Tuesday, April 10, 2012

Rainy Day Snuggles

My friend Becky has a post up about looking at a picture of her children from five years ago, and not being able to exactly remember how it felt to be in the ordinary moments with them then.  I'm sitting here with Seamus, snuggled up on the couch watching the rain pour down outside and watching Cars, and Maggie is napping in her swing, and I'm feeling a little bit teary after reading that post -- and as I looked over at Maggie, I was thinking that it's hard for me to remember exactly what Seamus was like at her age.  I know he was similar to her in many ways, but different in many ways, and I can remember some of that but what I mainly can't remember is exactly how it felt to be his mom, then.  I know it felt more new, and overwhelming, and scary than it feels to be his and Maggie's mom, now.  And I know that every day felt long and exhausting and like I was busy every single moment taking care of the baby -- and now, sometimes my parents or Patrick will take Seamus out for the whole morning and all I have to do is take care of the baby, and I'm all, am I missing something?
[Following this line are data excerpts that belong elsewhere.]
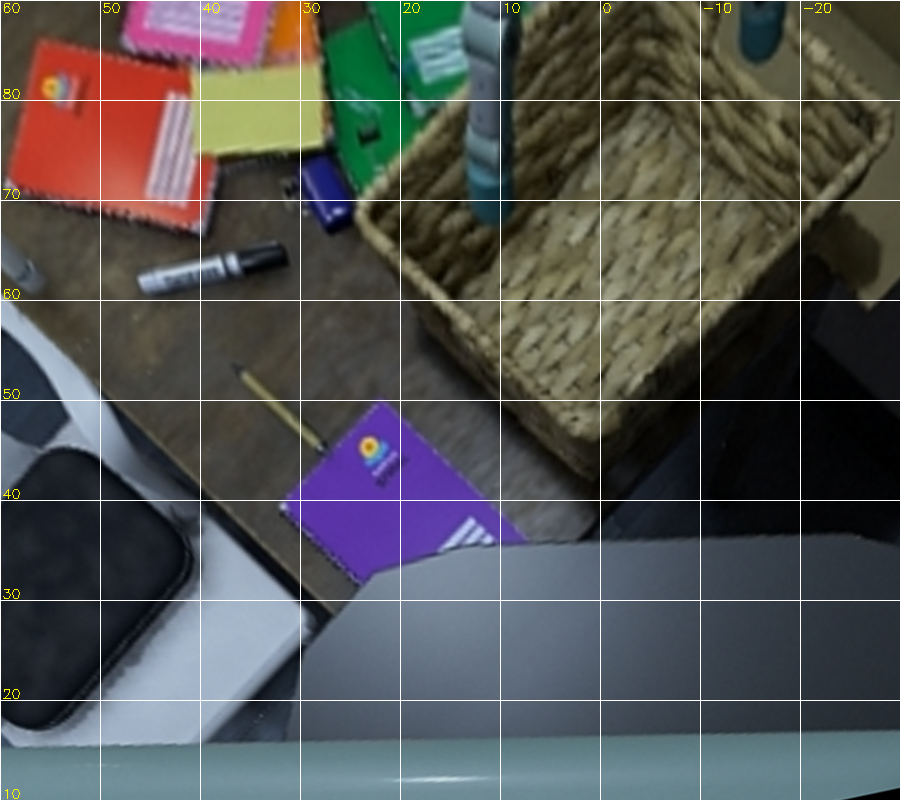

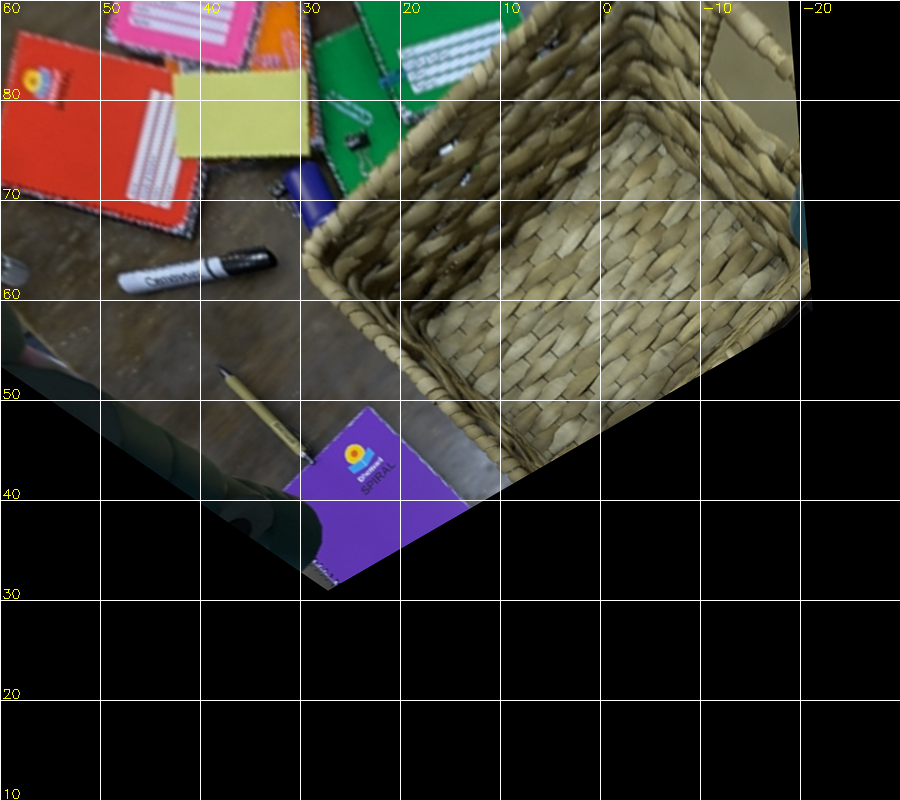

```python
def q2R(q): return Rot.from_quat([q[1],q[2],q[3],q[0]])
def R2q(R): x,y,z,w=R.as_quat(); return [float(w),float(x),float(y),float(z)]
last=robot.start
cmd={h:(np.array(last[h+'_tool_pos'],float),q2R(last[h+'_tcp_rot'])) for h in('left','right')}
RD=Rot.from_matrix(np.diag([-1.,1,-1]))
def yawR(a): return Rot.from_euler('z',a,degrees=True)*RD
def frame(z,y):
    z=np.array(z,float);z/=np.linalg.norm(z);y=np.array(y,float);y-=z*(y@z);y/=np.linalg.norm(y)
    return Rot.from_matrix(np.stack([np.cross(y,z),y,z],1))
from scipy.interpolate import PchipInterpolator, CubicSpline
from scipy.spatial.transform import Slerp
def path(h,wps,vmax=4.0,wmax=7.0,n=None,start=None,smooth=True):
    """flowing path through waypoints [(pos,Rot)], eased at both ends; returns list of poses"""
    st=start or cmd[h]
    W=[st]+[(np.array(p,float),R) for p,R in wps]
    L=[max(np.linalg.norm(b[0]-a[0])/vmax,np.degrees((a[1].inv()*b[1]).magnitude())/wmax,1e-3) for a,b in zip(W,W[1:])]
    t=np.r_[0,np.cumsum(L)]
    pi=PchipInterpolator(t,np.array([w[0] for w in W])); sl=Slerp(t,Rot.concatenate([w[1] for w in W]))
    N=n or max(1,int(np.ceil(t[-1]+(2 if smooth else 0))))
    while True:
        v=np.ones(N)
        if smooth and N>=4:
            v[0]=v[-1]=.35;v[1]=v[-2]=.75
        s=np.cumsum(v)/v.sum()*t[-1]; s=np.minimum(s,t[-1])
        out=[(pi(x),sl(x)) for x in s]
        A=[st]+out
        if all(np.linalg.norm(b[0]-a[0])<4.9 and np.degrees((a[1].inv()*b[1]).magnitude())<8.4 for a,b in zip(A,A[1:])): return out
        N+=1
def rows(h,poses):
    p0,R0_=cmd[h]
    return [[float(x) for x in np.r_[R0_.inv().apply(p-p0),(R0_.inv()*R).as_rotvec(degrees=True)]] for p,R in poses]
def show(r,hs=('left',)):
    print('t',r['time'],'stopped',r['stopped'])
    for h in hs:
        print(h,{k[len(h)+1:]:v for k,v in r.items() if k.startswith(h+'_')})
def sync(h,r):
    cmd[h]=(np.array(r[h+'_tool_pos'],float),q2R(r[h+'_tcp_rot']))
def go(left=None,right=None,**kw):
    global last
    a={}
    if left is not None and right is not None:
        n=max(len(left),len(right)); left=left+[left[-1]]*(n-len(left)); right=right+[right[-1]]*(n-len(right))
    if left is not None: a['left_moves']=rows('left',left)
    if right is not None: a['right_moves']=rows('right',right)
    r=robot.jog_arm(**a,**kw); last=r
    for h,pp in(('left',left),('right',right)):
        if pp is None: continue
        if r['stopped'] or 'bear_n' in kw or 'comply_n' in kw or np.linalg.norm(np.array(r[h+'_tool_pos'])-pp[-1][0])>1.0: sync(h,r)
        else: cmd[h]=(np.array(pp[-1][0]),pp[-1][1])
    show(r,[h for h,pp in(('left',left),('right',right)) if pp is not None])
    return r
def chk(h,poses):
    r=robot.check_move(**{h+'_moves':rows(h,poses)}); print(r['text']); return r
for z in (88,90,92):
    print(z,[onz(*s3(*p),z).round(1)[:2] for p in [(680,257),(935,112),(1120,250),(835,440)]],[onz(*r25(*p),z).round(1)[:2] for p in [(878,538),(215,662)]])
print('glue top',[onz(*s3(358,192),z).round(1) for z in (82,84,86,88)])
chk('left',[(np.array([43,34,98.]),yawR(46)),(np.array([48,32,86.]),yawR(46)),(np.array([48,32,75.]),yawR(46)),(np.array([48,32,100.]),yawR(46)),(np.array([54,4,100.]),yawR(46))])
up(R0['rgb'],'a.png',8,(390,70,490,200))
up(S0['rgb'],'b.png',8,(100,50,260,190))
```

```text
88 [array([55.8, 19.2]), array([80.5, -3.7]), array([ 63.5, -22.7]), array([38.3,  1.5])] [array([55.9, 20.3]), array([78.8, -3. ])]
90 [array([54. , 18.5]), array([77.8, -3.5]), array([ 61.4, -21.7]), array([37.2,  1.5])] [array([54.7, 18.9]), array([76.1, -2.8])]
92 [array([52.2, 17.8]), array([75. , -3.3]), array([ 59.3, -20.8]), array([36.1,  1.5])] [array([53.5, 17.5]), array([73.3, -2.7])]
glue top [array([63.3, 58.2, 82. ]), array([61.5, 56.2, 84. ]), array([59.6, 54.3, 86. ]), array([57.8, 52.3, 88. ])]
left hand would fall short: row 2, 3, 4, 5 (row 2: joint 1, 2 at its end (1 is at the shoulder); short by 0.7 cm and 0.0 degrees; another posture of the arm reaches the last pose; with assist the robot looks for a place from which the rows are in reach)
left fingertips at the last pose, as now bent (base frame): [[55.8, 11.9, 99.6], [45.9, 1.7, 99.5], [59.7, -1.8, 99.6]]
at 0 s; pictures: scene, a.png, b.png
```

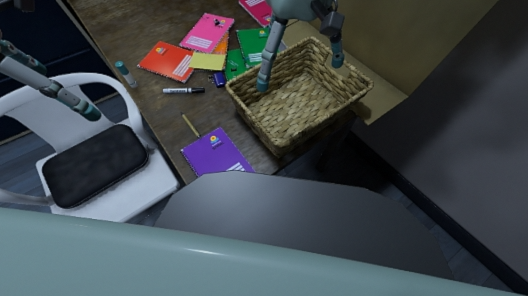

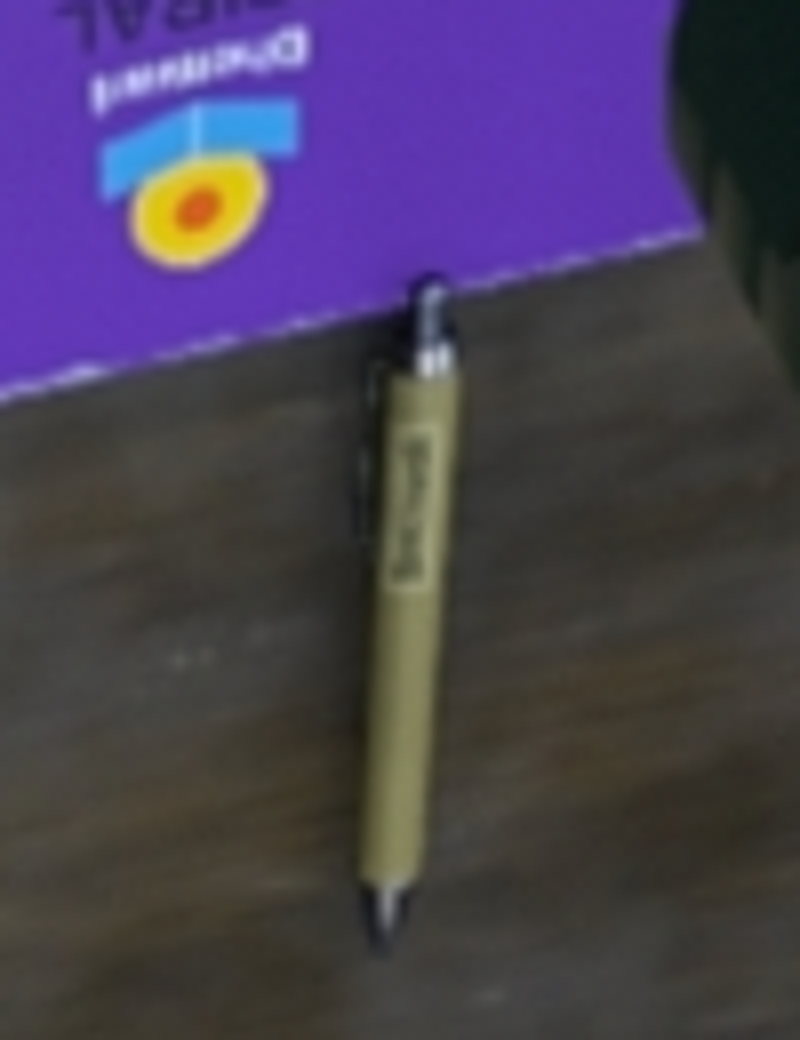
Because this feels so easy, just having one baby to care for.

And then I was also thinking that sometimes the kids themselves do something to help solidify a moment, a memory, that I can preserve and think of later.  Since Maggie has been born, I have been consciously and unconsciously giving Shay some extra snuggles when I can, especially right after I see a little bit of jealousy in his face or in his behavior while I'm nursing or tending to the baby. I get him on my lap or in my arms somehow in the midst of our hide-and-go-seek game, or at the table where the train tracks are set up, and get in as many kisses as I can before he starts to protest.  And I don't think I really focused on the snuggles in a specific way, until the other day he reached up his arms for a hug, and as I hugged him, he nuzzled into my shoulder, wrapped his arms around my neck, patted my back, and sighed, "Oh, mama."  And I realized that he was snuggling me in exactly the same way that I snuggle him, except that I sigh, "Oh, Shay-Shay."  And I think that moment I will remember, even if I forget exactly how it feels to be Seamus and Maggie's mom in these early days, or how Seamus's little two-and-one-quarter year old body feels in my arms today.

1 comment:

  1. And now I'M teary. Shay is such a little sweetheart. But that is a milestone to remember--when you feel that they love you and are consciously expressing their love for you. Huge!